If you're actually breaking barriers, you don't get full backing of the Hollywood hype machine. The suits aren't going to want to support you because you're trying something new and dangerous. In that sense, Gina Carano's actions are more cutting edge than any of the management approved controversy being drummed up, and they fired her and blacklisted her.
This concept of "Safe edgy" is interesting to think about, but it isn't new. TV in the 90s was filled with TV shows or advertisements pretending they were pushing the edge when in reality they were doing exactly what the execs wanted them to be doing. Once you know what you're looking at (Don't you DARE spell "Extreme" with an E at the beginning because we're XTREME here! "No way!" WAAAAAYYYY!) the verisimilitude (appearance of being real) breaks down and you realize you're looking at a square pretending to be edgy and cool. And to be clear on something, there was a lot of fake edgy back then, but there was also a lot of real edgy and those guys were constantly one quip from having their show canceled by the networks. A lot of them didn't make it, but they left behind great works.
The veneer of fake edgy hid milquetoast products back in the day, and often you'd get your XTREME LEMONADE and find that it was competent lemonade, not great but not horrible, just boring.

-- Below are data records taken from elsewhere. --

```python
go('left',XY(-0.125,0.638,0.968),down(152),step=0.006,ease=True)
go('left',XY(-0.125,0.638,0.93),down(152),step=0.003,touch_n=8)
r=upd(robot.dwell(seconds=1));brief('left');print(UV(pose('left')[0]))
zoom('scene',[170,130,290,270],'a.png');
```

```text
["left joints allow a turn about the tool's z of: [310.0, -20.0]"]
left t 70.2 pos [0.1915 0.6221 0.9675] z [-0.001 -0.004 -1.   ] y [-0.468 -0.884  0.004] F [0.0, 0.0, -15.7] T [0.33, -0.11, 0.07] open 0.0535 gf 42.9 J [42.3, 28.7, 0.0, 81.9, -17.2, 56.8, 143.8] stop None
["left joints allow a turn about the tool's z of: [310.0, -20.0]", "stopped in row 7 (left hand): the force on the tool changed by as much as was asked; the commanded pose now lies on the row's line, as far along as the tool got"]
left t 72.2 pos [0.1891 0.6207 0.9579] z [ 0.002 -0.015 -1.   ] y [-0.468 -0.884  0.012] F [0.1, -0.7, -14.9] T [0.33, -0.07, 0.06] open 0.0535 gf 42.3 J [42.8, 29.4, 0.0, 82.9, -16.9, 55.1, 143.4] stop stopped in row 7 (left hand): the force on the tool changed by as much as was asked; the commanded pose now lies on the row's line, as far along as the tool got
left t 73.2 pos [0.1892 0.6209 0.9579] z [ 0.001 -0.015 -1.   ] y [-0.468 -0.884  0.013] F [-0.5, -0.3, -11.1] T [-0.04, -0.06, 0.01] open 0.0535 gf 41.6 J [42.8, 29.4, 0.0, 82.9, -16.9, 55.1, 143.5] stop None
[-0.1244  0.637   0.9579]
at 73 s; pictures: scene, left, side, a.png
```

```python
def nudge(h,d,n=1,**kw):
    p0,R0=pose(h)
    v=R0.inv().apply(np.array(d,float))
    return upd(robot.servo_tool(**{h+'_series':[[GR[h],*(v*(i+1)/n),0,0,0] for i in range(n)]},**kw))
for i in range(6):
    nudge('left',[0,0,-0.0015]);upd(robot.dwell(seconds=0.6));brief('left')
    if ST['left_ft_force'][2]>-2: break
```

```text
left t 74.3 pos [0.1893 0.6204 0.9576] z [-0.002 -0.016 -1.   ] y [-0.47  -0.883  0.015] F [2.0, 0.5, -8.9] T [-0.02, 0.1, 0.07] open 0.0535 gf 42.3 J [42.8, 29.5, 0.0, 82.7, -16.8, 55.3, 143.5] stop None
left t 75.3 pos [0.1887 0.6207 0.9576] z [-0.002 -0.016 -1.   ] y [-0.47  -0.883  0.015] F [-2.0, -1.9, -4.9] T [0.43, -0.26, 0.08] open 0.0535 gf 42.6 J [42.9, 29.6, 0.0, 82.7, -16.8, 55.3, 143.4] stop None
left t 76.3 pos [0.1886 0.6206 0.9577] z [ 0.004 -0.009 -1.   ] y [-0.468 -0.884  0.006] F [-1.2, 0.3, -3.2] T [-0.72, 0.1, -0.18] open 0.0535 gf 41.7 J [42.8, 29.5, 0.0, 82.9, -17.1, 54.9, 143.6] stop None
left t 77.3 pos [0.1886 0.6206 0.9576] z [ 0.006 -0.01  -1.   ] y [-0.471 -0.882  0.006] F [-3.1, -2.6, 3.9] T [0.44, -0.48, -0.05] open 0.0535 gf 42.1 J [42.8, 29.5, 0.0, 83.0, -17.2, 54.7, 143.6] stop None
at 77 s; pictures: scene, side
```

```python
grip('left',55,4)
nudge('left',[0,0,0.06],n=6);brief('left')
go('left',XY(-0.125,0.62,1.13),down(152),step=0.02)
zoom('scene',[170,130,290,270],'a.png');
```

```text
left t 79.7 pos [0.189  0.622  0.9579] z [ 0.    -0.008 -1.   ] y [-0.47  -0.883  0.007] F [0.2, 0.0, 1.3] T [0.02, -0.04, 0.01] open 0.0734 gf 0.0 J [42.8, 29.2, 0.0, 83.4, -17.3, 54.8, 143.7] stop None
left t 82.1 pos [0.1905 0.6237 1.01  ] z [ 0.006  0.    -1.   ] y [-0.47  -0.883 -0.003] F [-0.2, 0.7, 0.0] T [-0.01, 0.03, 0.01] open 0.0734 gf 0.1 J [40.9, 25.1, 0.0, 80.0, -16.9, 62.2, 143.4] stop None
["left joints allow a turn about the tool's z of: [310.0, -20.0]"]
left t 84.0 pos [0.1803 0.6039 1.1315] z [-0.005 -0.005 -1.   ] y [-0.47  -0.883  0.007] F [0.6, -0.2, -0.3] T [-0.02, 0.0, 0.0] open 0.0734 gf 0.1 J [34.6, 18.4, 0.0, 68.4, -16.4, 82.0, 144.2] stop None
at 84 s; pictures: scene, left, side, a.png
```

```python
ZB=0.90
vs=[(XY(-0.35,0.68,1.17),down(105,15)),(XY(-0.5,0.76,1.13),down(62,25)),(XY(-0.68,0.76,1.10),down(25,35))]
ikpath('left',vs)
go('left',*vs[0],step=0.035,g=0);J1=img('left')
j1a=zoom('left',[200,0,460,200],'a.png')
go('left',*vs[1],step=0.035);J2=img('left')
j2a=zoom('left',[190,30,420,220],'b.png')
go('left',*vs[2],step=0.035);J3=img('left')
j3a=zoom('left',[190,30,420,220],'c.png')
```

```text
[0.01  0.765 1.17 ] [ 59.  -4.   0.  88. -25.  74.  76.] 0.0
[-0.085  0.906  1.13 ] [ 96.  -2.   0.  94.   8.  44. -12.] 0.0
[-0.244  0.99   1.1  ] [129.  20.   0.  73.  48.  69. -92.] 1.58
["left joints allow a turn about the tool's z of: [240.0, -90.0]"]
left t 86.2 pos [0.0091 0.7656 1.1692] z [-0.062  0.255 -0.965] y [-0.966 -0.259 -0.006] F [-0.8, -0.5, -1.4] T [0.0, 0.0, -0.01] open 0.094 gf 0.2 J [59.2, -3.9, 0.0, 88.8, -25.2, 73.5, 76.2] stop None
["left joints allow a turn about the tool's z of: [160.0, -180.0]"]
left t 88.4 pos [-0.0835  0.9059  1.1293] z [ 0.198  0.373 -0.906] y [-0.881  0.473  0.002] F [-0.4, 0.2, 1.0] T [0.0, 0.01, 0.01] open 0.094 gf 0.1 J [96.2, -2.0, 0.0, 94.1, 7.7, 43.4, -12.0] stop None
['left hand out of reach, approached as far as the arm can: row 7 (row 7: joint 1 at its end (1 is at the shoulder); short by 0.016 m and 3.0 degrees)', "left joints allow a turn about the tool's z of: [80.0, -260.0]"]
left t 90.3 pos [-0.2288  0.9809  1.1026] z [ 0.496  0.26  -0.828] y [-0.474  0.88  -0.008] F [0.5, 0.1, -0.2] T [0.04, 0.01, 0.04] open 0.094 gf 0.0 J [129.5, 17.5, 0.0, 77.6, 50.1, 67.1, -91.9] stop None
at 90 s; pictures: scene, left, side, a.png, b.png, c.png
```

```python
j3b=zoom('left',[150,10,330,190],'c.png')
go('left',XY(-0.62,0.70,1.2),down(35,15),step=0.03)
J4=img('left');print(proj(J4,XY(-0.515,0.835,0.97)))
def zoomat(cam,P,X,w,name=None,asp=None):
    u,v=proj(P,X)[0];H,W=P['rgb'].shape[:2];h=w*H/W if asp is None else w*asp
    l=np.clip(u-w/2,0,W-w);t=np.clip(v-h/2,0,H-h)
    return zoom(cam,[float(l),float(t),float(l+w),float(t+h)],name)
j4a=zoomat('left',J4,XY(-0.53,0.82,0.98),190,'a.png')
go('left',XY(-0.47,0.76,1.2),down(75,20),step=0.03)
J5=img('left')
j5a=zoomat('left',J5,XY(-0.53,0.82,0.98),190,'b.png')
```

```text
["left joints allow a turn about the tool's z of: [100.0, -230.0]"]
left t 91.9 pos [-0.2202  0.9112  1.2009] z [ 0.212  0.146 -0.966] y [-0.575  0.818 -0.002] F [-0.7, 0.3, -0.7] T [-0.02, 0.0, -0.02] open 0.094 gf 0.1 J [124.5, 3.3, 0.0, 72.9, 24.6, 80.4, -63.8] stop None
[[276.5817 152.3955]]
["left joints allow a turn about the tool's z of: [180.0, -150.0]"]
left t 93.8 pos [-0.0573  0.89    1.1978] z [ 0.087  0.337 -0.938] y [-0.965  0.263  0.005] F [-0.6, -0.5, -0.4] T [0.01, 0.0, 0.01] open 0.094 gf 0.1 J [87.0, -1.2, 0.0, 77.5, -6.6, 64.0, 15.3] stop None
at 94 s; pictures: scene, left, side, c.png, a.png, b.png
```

I think part of the problem today is that fake edgy often is a mask over a mask; You're obviously being fake and so under that mask is something, but the boring underneath the fake edgy mask is the actual mask over what is often the absolutely horrible people inhabiting Hollywood and other media industries.
But we found that in the following decades that a lot of our heroes in Media were terrible. You'd have some actress up on the big stage and she would make a point to heartfeltedly thank Harvey Weinstein who that actress probably needed to do something unspeakable to in order to get the part, right before they paid lip service to whatever social cause is trendy this week. We didn't know, but they did and they were complicit. And anyone who thinks that that was an isolated incident and that everything is fine now is in denial. For all the "we just love women and minorities!", it's a paper thin facade intended to cover up the window through which you can see Jeffrey Epsteins private island.
I know, that's a lot to think about from just a bunch of idiotic hollywood actors pretending they're saving the world by selling you a shitty movie, but it isn't like I'm interested in the movies themselves anymore.